TANYA: Jika ada seseorang yang dulunya taat beribadah, namun di akhir hidupnya dia menjadi gila, bagaimana nasibnya kelak di akhirat?
Jawab: Alhamdulillah, shalawat dan salam atas Nabi Muhammad beserta keluarga dan para sahabatnya . Amma Ba’du.
Aturan dan kewajiban dalam agama Islam berlaku atas seorang yang disebut sebagai “mukallaf” atau orang yang mendapatkan beban kewajiban beragama. Seseorang disebut mukallaf jika dia berakal dan telah mencapai waktu baligh.
BACA JUGA: Saat Mereka Bersepakat Menyebut Rasulullah sebagai Orang Gila
Maka, seseorang yang gila atau hilang akalnya adalah orang yang tidak mendapatkan kewajiban dalam syariat Islam.
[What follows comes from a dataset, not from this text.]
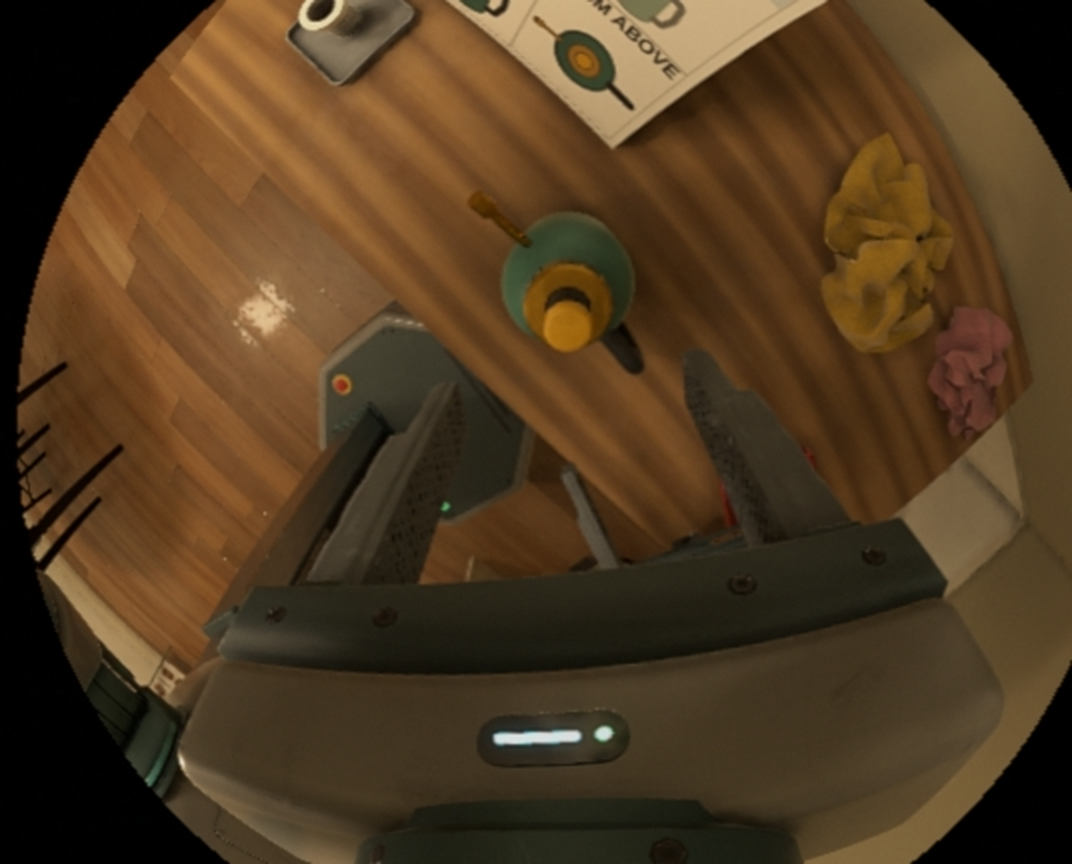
Dia pun tidak dihisab atas amal perbuatannya, karena hilangnya akal untuk memahami syariat.
Kalau seorang gila tidak dihisab atas perbuatannya bagaimana keadaannya di akhirat?
Kita mendapatkan keadaan orang gila, ada yang gila dari kecil sebelum baligh bahkan sejak lahir, dan ada yang gila setelah dia aqil baligh.
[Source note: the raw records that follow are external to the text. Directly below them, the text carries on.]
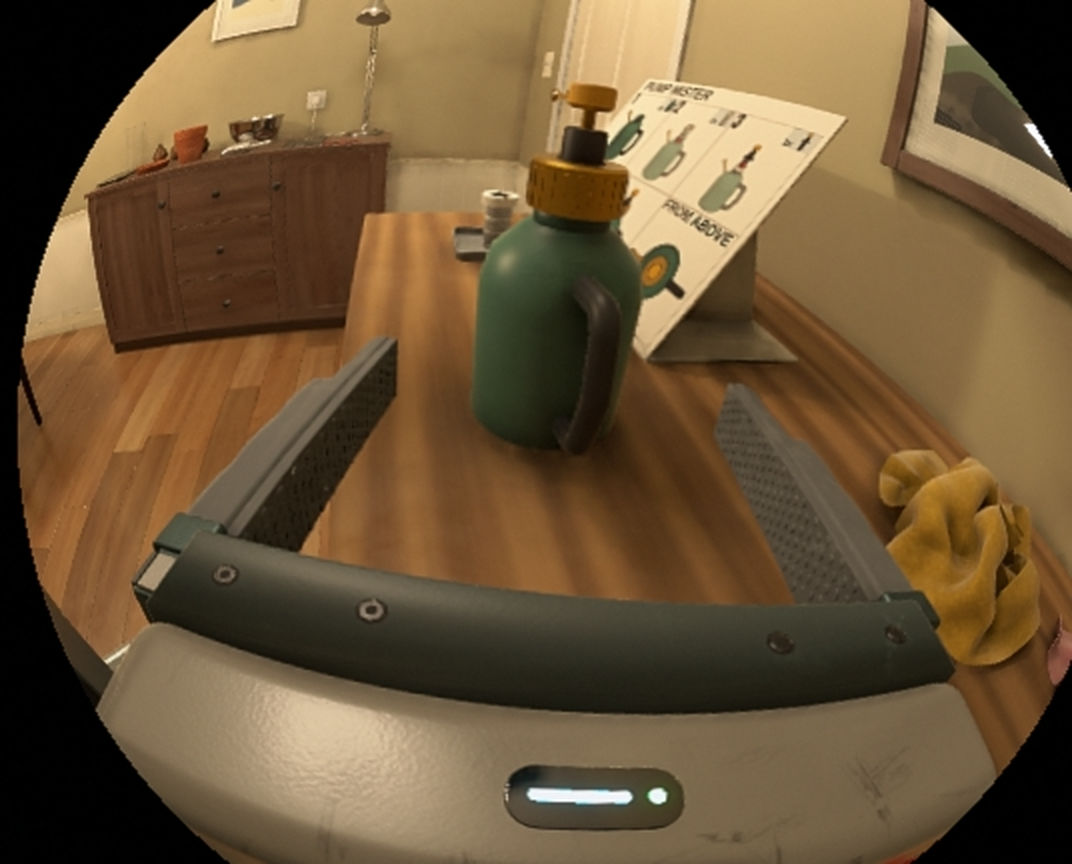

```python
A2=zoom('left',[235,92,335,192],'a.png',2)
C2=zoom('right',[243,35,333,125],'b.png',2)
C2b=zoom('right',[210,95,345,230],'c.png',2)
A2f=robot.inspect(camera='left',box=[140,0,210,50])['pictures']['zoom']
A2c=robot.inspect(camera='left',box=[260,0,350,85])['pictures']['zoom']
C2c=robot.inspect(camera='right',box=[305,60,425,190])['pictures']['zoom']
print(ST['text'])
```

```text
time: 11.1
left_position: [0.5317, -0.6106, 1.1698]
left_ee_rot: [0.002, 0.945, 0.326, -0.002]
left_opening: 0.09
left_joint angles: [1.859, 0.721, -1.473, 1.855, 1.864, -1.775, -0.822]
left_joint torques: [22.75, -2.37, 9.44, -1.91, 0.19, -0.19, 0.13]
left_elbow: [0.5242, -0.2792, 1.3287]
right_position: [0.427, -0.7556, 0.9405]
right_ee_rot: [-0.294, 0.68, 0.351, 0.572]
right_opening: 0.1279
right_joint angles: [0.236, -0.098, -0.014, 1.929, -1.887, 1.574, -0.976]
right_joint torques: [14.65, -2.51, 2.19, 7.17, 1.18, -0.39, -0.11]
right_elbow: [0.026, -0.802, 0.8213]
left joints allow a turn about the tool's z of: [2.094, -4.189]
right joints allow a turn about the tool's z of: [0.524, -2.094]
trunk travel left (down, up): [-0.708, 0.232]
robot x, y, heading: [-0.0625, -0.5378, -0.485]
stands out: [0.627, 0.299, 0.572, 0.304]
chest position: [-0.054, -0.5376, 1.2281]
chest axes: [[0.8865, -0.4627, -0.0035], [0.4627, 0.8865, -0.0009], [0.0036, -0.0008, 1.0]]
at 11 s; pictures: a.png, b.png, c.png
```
Yang gila sebelum baligh tidak mukallaf sama sekali, dan yang gila setelah dia dewasa mendapatkan kewajiban syariat pada saat dia masih waras dan dia dihisab amalannya pada saat waras tersebut.
Orang gila sejak kecil jika orang tuanya atau salah satu dari orang tuanya adalah muslim, dia di akhirat akan dimasukkan kedalam Surga sebagaimana anak-anak dari orang tua yang muslim, karena anak diikutkan kepada orang tuanya.
Orang gila sejak kecil dari orang tua yang kafir, dia akan diuji di akhirat, apabila taat terhadap perintah dan lulus ujian, maka dia akan masuk Surga, dan apabila tidak lulus ujian maka akan masuk ke dalam Neraka. Keadaannya sama seperti orang yang mati sebelum datangnya Islam, yang disebut dengan ahlul fatrah, atau orang yang tidak mendengarkan ajaran Islam sama sekali.
Adapun orang yang gila setelah baligh, maka keadaan dia di akhirat adalah berdasarkan keadaan dia ketika sehat. Jika dia orang yang taat saat baligh, maka ia akan mendapatkan balasan atas ketaannya, namun jika dia orang yang bermaksiat maka dia akan dihisab atas dosa yang dilakukannya.
Apabila dia gila kemudian waras dan gila lagi lalu waras lagi, dan kondisinya seperti itu, maka dihitung amalannya ketika dia waras dan diangkat atasnya pena catatan amal saat hilang akal.
Rasulullah shalallahu alaihi wasallam bersabda:
رُفِعَ الْقَلَمُ عَنْ ثَلَاثٍ: عَنِ النَّائِمِ حَتَّى يَسْتَيْقِظَ، وَعَنِ الصَّغِيرِ حَتَّى يَكْبُرَ، وَعَنِ الْمَجْنُونِ حَتَّى يَعْقِلَ
Diangkat (pena catatan amal) dari tiga orang: Seorang yang tidur sampai dia bangun, seorang anak sampai dia besar (baligh), seorang gila sampai kembali akalnya. (HR. Abu Dawud No.4399 dan An Nasai No.3432, dan dishohihkan oleh al Albani).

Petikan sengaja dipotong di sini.